Этому искусству в революции тоже учат с юности.
Как и гребанным манерам, обольщению и прочим тонкостям; она нашла свое в ядах.
Отец смотрит на нее нечитаемым взглядом, и словно что – то понимает, кивая, горько усмехаясь.
Словно что – то такое он уже видел. Быть может, когда сам был юношей, и также улыбался деду, прежде, чем стать Революционером.
Она и Луффи – его кровь.
Братцу достался кипучий нрав, досталась Королевская воля, доброта и эгоизм. Братец был похож на деда. Верил, что он всему венец, верил в свою мечту, верил-верил-верил.
Ей же…Арти гордилась.
У Арти от гордыни склонялась спина и возникала пелена перед глазами, которую она торопливо смаргивала.
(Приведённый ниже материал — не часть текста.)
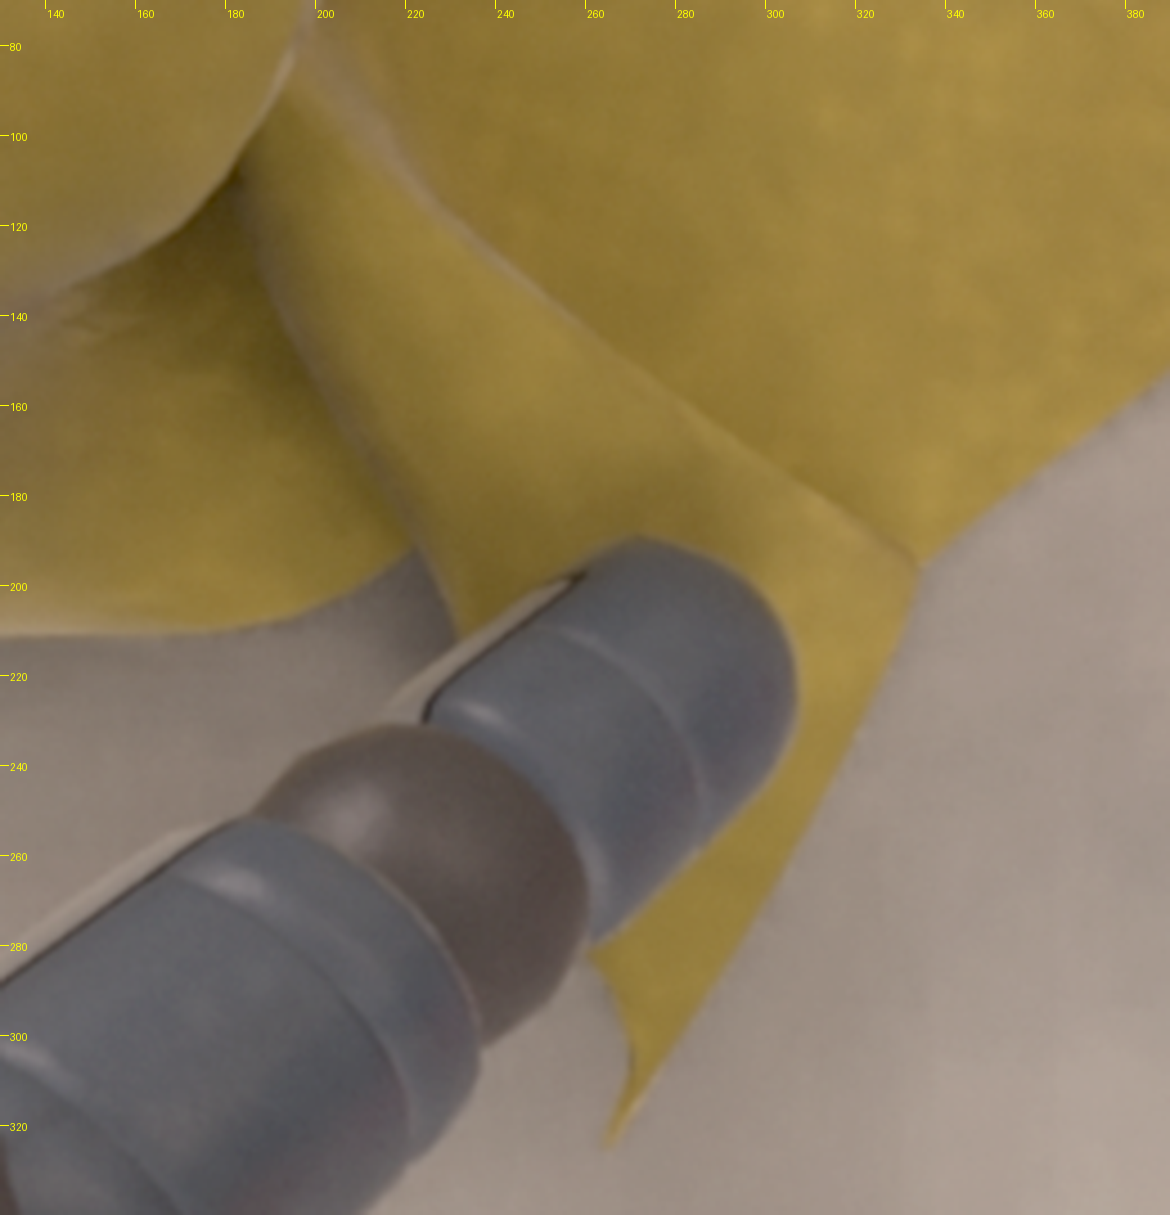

Она улыбалась надменно и восторженно, когда кровь обагрила ее руки и лгала, безбожно, скрывая боль, слезы и разбитое, над страданиями простых людей, сердце.
И еще она боялась не остановится.
Так ПОЛЮБИТЬ себя, надменную, гордую, победительницу в этой войне, что не пожелать ее закончить. Ведь разбитое сердце ранило осколками, что обращались в пыль.
А бессердечной, какое дело до чужих молитв, ведь можно любить себя в зеркале войны, пока она не закончится. Для нее.
- Иди отдохни. – говорит ей отец. Нет, не так. Глава Революционной армии, и она, чуть склонив голову, соглашается с его просьбой?приказом? не важно.
- Все будет хорошо, - говорит ей Сабо, когда она сидит с ним в его комнате, за бокалом вина. – а паника такого рода, страхи…Ты думаешь у меня их нет? Власть, это то, что отравляет Знать, а уж я точно понимаю, о чем говорю. – он щурится, лукаво и дерзко, и она кивает, соглашаясь.
Да, он то точно знает.
- - Тебе ведь тоже снятся кошмары? – спрашивает она так, что парень напрягается всем телом, как дикий кот, перед атакой.
- Ты о…-он закрывает лицо рукой, беспомощно, болезненно и как – то устало – да, они…
- Мы вместе. – твердо говорит она, отставляя бокал. – Я одерну тебя, если что – то пойдет не так. Ты меня. Это наш уговор. Помнишь?
Он кивает, бессильно всхлипывает, роняя голову на руки.
«- Я убью тебя, если что – то пойдет не так, а ты сделаешь то же самое для меня. Революция должна свершиться, и никто из нынешних людей, сражавшихся и пробовавших крови, не должен снова разжигать ее. Обещаешь?
- Обещаю.»
Кошмары о мире тревожат их каждую ночь.
…Они с головы до ног покрыты кровью.